I need some help with the following demonstration, I am a bit stuck. The statement goes as follow:
There are two automatons $A=(\Sigma,s,F,s_0,F_A)$ and $B=(\Sigma,s,F,s_0,F_B)$ ($A$ and $B$ are identical, but only differ in their final sets). If we know that all the states of both are reachable from $s_0$.

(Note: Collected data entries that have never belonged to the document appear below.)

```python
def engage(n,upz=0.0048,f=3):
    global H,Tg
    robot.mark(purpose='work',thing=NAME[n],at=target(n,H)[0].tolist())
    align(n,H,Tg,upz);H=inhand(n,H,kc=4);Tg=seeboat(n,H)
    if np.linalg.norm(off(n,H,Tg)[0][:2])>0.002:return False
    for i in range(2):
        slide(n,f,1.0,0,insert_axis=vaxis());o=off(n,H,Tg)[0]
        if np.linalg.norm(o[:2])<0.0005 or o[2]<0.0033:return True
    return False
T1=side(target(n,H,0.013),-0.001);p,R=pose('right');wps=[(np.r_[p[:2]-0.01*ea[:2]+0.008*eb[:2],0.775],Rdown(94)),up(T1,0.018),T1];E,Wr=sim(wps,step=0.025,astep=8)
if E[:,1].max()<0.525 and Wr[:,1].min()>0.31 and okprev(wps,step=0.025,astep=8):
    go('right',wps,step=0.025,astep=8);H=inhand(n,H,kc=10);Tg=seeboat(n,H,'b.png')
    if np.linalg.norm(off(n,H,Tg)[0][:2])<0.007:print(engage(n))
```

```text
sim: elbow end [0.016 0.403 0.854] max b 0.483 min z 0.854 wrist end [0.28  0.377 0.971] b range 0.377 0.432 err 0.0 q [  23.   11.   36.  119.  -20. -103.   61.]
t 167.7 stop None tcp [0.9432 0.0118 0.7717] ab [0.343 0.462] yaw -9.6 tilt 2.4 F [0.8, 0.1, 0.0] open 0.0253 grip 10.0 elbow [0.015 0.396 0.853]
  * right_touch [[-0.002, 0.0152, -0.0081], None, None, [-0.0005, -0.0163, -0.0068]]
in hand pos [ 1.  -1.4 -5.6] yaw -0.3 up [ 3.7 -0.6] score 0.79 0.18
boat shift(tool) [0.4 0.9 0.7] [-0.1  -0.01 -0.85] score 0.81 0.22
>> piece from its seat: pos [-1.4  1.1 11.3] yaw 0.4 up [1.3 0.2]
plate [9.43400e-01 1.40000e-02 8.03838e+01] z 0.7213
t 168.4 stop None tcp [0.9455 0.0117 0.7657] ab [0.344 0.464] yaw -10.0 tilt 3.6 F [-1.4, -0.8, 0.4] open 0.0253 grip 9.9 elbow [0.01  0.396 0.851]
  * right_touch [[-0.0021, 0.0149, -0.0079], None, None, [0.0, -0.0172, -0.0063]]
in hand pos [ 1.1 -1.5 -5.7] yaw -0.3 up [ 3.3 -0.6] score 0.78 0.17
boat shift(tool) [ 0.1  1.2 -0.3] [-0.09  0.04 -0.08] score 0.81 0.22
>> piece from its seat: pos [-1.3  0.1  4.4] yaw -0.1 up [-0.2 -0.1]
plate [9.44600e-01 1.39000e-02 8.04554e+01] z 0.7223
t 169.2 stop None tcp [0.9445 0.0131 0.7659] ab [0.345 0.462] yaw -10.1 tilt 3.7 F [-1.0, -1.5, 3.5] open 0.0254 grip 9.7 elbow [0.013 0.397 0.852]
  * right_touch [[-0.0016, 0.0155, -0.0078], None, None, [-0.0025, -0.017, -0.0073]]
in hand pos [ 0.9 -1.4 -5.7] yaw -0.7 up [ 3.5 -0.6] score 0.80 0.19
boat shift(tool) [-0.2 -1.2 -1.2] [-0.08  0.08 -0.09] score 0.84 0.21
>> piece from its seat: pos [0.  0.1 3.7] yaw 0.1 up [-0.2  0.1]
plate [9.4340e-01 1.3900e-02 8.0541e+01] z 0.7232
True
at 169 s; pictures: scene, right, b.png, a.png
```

How to proof that: If $L(A)\cap L(B)=\emptyset \Rightarrow F_A \cap F_B = \emptyset$
I am a bit bad at demonstrations, and I don't know where to start, I know that if the terminal states are different then the words accepted by both automatons would be different, therefore $F_A \cap F_B = \emptyset$ would be true.
Taking the contrapositive of your statement, it suffices to prove that $$ F_A \cap F_B \not= \emptyset \implies L(A)\cap L(B) \not= \emptyset $$ Let $q \in F_A \cap F_B$. Since $q$ is reachable from $s_0$, there is a path of label $u$ from $s_0$ to $q$. Since $q \in F_A \cap F_B$, this means that $u$ is accepted by $A$ and $B$, that is, $u \in L(A)\cap L(B)$. Thus $L(A)\cap L(B) \not= \emptyset$.